The silence from the company and the fact that they can't even do a proper hotfix when it's desperately needed points to a critical failure at some end of the decision-making process internally. Right now everything looks like it's adding up to a Dawn of War 3-level scenario, and I think people should brace for the possibility that the studio straight-up won't finish the game. Refund it while you still can, if you can. |
Right now giving this game a positive review is like giving a horse with a broken leg a pat on the back. You might make it feel better in some small way but it'll never be what it once was and someone, at some point, is probably going to put it down. |
I have a five-year-old PC and while the game is technically playable, it's not an ideal experience. My point is that I can run Company of Heroes 2 at max settings with no frame rate drops and yet this game runs like complete ass for no discernible reason, and this is supposed to be my fault. It's fine though, because I want to play Relic's game as much as they want me to play it. |
You really underestimate how many people play on 10+ year old PCs and blame everything except their hardware for low performance.
Just go to reviews of any game that does not have pixel art graphics and you'll notice the exact same comments on negative reviews, irrelevant hardware, windows 7 and rant how game is "badly optimized" or has "bad graphics".
I think one of the issues here is that for a game which is an absolute GPU hog, there isn't much on-screen impressive enough to justify the frankly-ridiculous performance demands. It comes off as either sloppy optimization or just another attempt to sell graphics cards.

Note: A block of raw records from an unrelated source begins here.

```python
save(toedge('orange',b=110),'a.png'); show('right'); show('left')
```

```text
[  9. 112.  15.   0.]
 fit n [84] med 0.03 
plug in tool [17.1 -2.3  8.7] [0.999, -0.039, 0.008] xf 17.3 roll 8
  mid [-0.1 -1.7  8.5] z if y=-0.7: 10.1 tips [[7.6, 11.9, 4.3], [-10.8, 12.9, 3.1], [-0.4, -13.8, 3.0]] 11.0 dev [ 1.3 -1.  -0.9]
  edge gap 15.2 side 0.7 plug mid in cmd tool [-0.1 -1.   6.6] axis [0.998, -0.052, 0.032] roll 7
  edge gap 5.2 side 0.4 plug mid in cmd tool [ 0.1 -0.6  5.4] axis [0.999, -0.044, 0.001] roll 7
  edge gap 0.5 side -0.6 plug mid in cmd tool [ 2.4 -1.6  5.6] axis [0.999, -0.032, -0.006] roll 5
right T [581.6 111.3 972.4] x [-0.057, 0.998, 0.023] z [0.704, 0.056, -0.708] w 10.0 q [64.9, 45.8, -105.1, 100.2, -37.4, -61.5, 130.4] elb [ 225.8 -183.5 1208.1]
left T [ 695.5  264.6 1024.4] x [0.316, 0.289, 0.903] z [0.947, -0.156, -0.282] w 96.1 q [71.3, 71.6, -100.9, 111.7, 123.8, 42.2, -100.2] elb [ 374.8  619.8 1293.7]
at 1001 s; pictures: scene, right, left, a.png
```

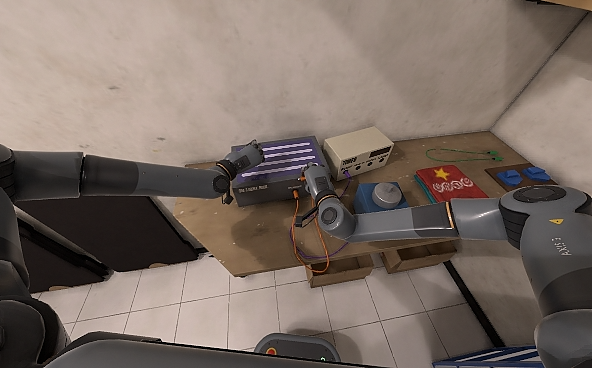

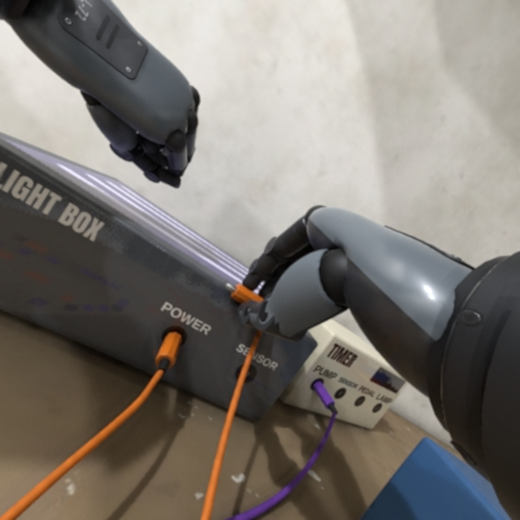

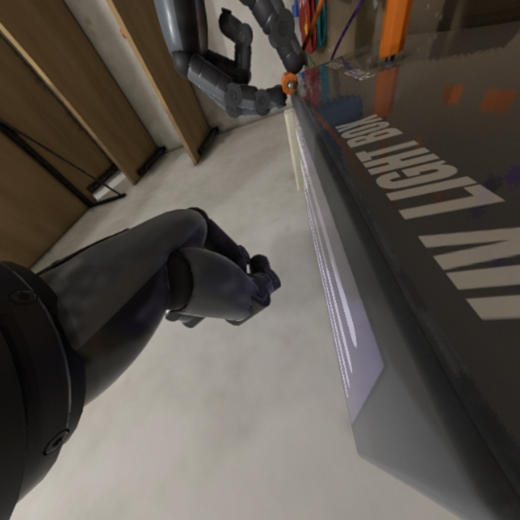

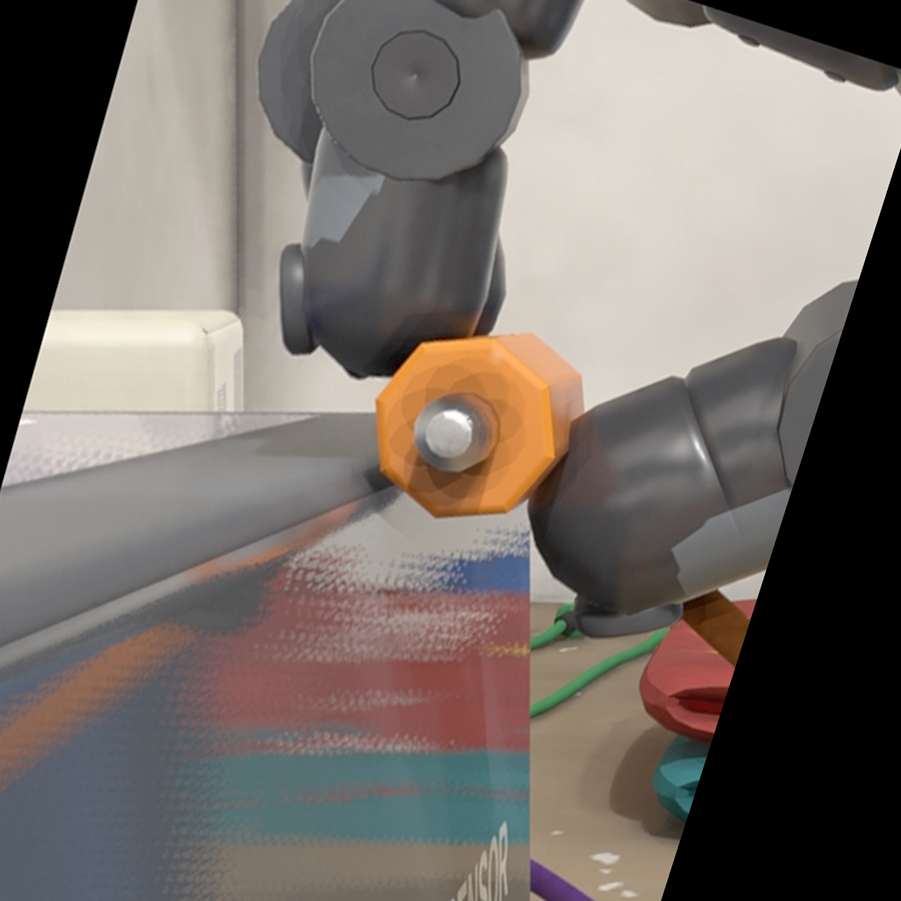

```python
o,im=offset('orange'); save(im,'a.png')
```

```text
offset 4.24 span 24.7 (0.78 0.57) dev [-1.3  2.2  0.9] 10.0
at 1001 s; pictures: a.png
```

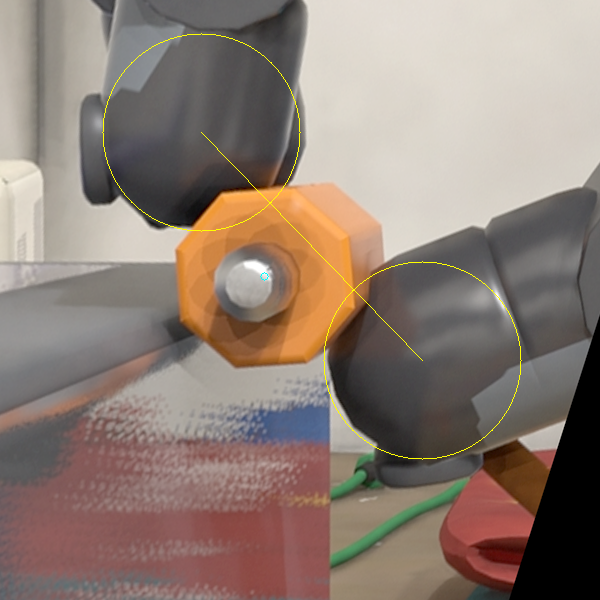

Developers used to have to pull tricks like only texturing the visible sides of objects and environments, and now they feel they can just melt your PC for no good reason. I really don't care if the visual fidelity of some tiny environmental object has increased 400%, I'd rather the game actually runs well. |
I'm honestly surprised to see so many people here okay with what's been thrown out of the gate. Company of Heroes 3 is trash right now, the lustre of newness will fade quite quickly, although I do have to say I didn't expect them to be touching balance quite so soon so hats off to that.
Yes, Company of Heroes 2 was also bad at launch. That being said, we were also dealing with an entirely different situation where Relic was dealing with the fallout from a publisher changeup and was clearly given a lot of leeway. Dawn of War 3 proved that SEGA is more than willing to pull the plug if things get dicey.
Age of Empires IV is something of an outlier in that most of the post-launch support is on Microsoft's strategy divisions, and I get the impression that Relic is only tangentially involved there anymore.
We're dealing with a studio that has rapidly ballooned in size but is staffed by almost none of the people who made the games which made the studio what it is, and this launch has proved that the learning curve is apparently brutal. It's anyone's guess as to how it all turns out in the end, but the absolute fumble that is the singleplayer campaign's current state and the public beating the game is currently taking may cause irreparable harm that the studio may not get the resources to fix. In the end it looks like Relic might be going the way of BioWare - either way it's not the company that makes the games I like anymore, and if they end up burning for it I'm going to sit on the sidelines with my popcorn in hand.